The Conservatives would have 27 seats, Labour 21 and the LibDems would have four.
With support for Alba registering at 2% – the lowest figure of all four polls – the new party would be unlikely to win a single seat and would obviously then have no place in a pro-indy majority and would not be needed to achieve one.
Opinion does, however, add the caveat that the calculations could be subject to big shifts from comparatively small changes to the voting share.
Nicola Sturgeon was seen to have performed best in last week’s TV party leaders’ debate with 67% thinking she did well and 27% badly.

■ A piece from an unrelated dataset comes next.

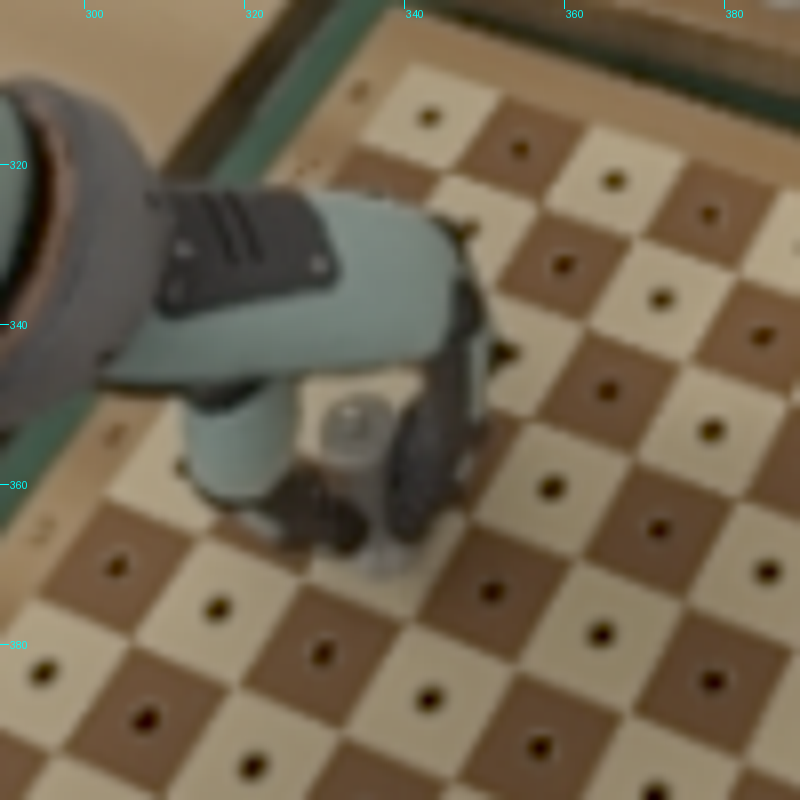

Labour leader Anas Sarwar is also seen as having done a good job in the debate, with 62% thinking he did well and 28% badly.
A poll by Savanta ComRes for the Scotsman also published yesterday suggested the SNP would fall one short of a majority which it put down to some SNP supporters switching to Alba in the regional vote.
The Savanta ComRes poll shows the Yes and No sides in the independence debate tied on 45%, with 9% of voters undecided. With the undecideds excluded the sides are still tied, at 50%.
If the poll findings were replicated on polling day the SNP would win 49% of the constituency vote – up 1% from March – and 40% on the regional vote (no change).
That would give the party 64 MSPs – one short of an overall majority, with two fewer than in 2016 coming from the regional list. With a projected 10 Green MSPs there would still be a pro-independence majority of 19.
This poll puts support for Alba at 3% but again the new party would not win a seat. The poll suggest it would be possible for the new party to reduce the SNP majority and therefore the pro-indy majority.
An Ipsos MORI poll run in partnership with STV and published on Tuesday also put the SNP’s share of the constituency vote at 53%, which was a 1% rise on its polling in February. But it showed the party’s lead on the regional vote had slipped by 9% to 38%.
If replicated on polling day seat projections suggest the SNP would return 70 of the 129 MPs, giving it an outright majority of 11. The Scottish Greens would take 11 seats. The pro-independence majority would be 33.
The Ipsos MORI poll was the second to show ALBA support at 3% and suggested that it would struggle to win even one seat.
It showed support for independence at 52% and for the union at 48% with undecideds excluded.
Last Sunday’s poll by Panelbase for the Sunday Times suggested higher support and better results for Alba, however, that poll uniquely had the description beside the party name “Led by Alex Salmond” and Alba did not register any description with the Electoral Commission to go on the list ballot paper, so if that led to a boost in that poll they arguably wont get the same boost on polling day. The SNP will have “Nicola Sturgeon for SNP First Minister” on their list ballot description.
John Curtice, president of the British Polling Council, said that a drop of just two points in Alba support would reduce their projected seats in this poll from six to just one
It suggested the pro-independence parties would return a ‘’supermajority’’ of 29. The SNP would win 65 seats – an outright majority of one – the Greens 8 seats and Alba six seats on 6% support.
That was certainly a far better result for Alba but John Curtice, president of the British Polling Council, said that a drop of just two points in Alba support would reduce their projected seats in this poll from six to just one.
The combined polls suggest the SNP will be the big winner in the election. Most show them winning an outright majority. The one exception to an SNP majority still shows a pro-indy majority.
Panelbase is out of step by suggesting Alba could win six seats. The others suggest it would be unlikely to win any.
The combined polls also suggest that after a wobble around the Holyrood inquiry support for independence is in the lead once more, or at least tied.